How to generate secure passwords and API credentials
API keys from vendors are generated for you. This article covers your secrets: JWT signing keys, session cookies, internal HMAC shared secrets, database passwords for you control.
1. Baseline: openssl (portable)
32 bytes, base64 (common for app secrets):
openssl rand -base64 32
Hex (sometimes required by legacy systems):
openssl rand -hex 32
OpenSSL docs: openssl-rand
2. Readable passwords (humans)
Use a password manager generator with long (20+) passphrases or random strings. Avoid brain-generated “clever” passwords — Bitwarden / 1Password / system suggestions.

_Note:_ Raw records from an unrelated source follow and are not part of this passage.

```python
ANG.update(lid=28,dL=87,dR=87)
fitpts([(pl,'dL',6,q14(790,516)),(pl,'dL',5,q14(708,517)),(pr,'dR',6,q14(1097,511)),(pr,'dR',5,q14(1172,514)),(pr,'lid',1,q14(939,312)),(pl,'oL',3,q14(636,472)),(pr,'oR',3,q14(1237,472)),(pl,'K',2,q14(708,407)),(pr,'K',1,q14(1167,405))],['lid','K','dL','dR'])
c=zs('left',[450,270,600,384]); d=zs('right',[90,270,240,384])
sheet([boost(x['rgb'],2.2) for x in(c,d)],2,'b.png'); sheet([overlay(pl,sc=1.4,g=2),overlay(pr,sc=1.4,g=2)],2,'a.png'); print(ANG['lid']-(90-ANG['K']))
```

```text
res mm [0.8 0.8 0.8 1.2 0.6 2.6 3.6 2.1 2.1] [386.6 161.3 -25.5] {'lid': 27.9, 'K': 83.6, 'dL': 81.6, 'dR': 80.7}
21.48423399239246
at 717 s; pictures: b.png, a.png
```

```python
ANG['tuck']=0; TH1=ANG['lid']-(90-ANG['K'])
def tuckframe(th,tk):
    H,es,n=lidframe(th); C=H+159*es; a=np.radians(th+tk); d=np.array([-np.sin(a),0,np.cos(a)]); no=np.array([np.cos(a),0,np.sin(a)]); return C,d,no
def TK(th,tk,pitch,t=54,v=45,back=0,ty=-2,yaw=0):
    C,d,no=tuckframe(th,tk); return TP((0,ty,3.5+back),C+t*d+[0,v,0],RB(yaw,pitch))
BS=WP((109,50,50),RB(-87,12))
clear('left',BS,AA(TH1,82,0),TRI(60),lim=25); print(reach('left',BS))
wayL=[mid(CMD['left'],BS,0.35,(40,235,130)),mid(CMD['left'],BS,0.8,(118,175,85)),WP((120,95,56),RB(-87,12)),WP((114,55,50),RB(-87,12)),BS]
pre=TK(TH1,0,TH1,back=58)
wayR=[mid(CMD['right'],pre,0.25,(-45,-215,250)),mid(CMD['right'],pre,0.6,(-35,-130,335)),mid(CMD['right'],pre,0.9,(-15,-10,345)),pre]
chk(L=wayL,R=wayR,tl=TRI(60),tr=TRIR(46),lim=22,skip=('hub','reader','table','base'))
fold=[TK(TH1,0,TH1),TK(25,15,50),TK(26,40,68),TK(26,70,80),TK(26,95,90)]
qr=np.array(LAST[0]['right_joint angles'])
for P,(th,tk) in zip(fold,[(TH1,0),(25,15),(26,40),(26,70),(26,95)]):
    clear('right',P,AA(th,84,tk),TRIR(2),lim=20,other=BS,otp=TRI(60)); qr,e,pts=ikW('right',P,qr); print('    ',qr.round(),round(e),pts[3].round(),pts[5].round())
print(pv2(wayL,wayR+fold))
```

3. JWT / session signing secrets
Requirements vary by library — typically high entropy (≥ 256 bits) and unique per environment:
openssl rand -base64 64 > session_secret_dev.txt
chmod 600 session_secret_dev.txt
Never commit the file — store in vault (PassStore) or CI secrets.
4. Database user passwords
Use random strings; length beats “clever symbols”:
openssl rand -base64 24 | tr -d '/+=' | head -c 32; echo
Apply via your DB admin workflow; rotate after leaks — database credentials.
5. What not to use
| Bad idea | Why |
|---|---|
Math.random() in JS for secrets | Not cryptographically secure |
| UUID v4 alone as signing secret | Wrong tool; use CSPRNG |
| Dates / company name | Trivial guessing |
| Copying an example from a blog literally | Everyone has the same “change_me” |
6. Storing what you generated
Put the value in PassStore under a dated note if you rotate often — archive old with suffix _2026-04 — rotation.